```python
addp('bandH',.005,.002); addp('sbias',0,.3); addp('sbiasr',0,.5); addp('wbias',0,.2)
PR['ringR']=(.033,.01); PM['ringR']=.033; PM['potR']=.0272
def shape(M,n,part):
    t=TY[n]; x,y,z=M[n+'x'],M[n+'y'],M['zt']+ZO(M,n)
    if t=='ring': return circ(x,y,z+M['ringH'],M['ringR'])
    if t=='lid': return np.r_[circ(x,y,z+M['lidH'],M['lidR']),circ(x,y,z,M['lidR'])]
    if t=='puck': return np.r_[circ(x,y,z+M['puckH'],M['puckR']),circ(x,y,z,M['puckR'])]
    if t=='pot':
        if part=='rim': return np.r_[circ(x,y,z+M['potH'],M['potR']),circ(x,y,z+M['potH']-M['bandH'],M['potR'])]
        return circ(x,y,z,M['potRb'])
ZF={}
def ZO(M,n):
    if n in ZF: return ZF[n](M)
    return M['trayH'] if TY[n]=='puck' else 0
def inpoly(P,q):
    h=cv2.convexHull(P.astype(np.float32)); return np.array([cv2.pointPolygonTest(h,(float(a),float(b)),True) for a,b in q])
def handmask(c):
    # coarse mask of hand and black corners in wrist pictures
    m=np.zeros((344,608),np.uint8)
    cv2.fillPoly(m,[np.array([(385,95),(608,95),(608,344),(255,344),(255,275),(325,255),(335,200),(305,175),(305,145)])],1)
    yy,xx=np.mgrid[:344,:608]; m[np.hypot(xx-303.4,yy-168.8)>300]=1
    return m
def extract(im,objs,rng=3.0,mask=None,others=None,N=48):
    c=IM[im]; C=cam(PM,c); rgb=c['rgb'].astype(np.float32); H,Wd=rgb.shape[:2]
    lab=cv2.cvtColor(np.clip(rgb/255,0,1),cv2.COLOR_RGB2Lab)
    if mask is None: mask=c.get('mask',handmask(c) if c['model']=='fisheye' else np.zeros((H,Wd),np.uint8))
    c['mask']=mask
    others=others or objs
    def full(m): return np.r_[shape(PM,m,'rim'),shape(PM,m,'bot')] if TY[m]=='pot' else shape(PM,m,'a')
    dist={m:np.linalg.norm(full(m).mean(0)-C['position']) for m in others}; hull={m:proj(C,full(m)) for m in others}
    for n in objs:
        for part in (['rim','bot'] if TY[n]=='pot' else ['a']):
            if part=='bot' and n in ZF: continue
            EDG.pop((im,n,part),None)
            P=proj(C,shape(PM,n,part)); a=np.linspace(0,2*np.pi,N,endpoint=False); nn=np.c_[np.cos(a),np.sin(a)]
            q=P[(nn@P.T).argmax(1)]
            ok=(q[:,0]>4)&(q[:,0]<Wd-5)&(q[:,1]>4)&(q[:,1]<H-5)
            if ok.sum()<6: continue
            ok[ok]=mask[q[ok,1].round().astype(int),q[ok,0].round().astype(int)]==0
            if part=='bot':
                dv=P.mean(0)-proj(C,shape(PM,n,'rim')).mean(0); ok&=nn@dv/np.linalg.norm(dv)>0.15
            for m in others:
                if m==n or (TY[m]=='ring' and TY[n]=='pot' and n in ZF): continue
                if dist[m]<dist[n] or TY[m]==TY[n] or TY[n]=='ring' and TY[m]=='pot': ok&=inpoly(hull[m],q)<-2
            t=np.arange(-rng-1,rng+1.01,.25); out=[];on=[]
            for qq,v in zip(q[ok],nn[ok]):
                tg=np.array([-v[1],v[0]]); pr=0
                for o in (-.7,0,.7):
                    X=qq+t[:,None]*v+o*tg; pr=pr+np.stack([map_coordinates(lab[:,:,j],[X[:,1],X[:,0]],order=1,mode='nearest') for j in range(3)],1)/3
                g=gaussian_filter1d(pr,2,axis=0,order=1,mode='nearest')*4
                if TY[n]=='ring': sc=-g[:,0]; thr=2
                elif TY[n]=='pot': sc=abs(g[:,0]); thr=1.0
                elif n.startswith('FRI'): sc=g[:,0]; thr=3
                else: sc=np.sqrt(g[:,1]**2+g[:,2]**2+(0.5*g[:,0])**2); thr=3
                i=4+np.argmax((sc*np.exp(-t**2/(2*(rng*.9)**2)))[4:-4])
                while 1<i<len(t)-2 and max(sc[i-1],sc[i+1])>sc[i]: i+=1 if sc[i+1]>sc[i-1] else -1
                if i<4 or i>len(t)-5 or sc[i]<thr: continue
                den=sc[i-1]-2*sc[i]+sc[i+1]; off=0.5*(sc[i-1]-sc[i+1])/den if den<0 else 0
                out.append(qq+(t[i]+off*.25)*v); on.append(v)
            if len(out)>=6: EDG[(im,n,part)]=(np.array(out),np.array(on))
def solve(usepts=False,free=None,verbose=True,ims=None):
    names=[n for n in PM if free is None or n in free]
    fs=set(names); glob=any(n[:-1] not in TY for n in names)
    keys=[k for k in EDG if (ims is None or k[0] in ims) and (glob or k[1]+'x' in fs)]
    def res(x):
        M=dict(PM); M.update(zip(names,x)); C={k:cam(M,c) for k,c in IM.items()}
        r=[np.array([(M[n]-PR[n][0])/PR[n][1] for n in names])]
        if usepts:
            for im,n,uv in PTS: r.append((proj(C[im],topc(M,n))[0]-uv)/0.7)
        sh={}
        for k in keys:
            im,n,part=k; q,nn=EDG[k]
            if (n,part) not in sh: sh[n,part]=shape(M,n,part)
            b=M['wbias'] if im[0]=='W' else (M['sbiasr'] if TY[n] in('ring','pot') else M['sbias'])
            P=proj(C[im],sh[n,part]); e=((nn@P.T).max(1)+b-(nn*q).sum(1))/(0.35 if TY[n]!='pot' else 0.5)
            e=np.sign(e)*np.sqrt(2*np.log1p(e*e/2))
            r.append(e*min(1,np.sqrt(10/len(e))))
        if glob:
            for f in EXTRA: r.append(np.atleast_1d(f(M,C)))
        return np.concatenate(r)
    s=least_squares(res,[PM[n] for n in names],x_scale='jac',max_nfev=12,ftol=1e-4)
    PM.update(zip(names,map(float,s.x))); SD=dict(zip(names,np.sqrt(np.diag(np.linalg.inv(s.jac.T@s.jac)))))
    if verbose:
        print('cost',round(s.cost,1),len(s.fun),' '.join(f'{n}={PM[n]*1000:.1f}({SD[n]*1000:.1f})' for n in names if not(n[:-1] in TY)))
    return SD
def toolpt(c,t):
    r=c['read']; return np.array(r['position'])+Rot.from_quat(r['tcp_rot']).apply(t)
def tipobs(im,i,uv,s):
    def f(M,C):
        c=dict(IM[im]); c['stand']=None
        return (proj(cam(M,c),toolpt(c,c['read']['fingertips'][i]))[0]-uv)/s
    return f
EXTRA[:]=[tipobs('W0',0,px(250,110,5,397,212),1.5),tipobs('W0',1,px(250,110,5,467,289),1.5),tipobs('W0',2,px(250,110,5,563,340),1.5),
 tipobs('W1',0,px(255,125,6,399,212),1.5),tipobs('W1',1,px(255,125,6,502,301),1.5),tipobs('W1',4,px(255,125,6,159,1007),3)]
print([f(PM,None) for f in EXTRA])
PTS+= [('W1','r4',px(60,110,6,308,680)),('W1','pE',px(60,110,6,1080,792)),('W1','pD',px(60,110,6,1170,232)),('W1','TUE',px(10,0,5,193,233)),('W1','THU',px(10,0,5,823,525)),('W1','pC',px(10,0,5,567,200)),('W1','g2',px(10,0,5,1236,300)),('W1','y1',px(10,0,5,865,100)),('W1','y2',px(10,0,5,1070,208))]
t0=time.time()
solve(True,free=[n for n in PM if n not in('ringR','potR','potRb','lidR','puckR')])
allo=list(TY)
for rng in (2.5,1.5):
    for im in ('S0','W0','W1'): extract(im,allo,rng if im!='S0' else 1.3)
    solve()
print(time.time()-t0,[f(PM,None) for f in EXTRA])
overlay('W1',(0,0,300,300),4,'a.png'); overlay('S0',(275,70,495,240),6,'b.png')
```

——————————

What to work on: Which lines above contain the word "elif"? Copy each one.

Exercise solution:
                elif TY[n]=='pot': sc=abs(g[:,0]); thr=1.0
                elif n.startswith('FRI'): sc=g[:,0]; thr=3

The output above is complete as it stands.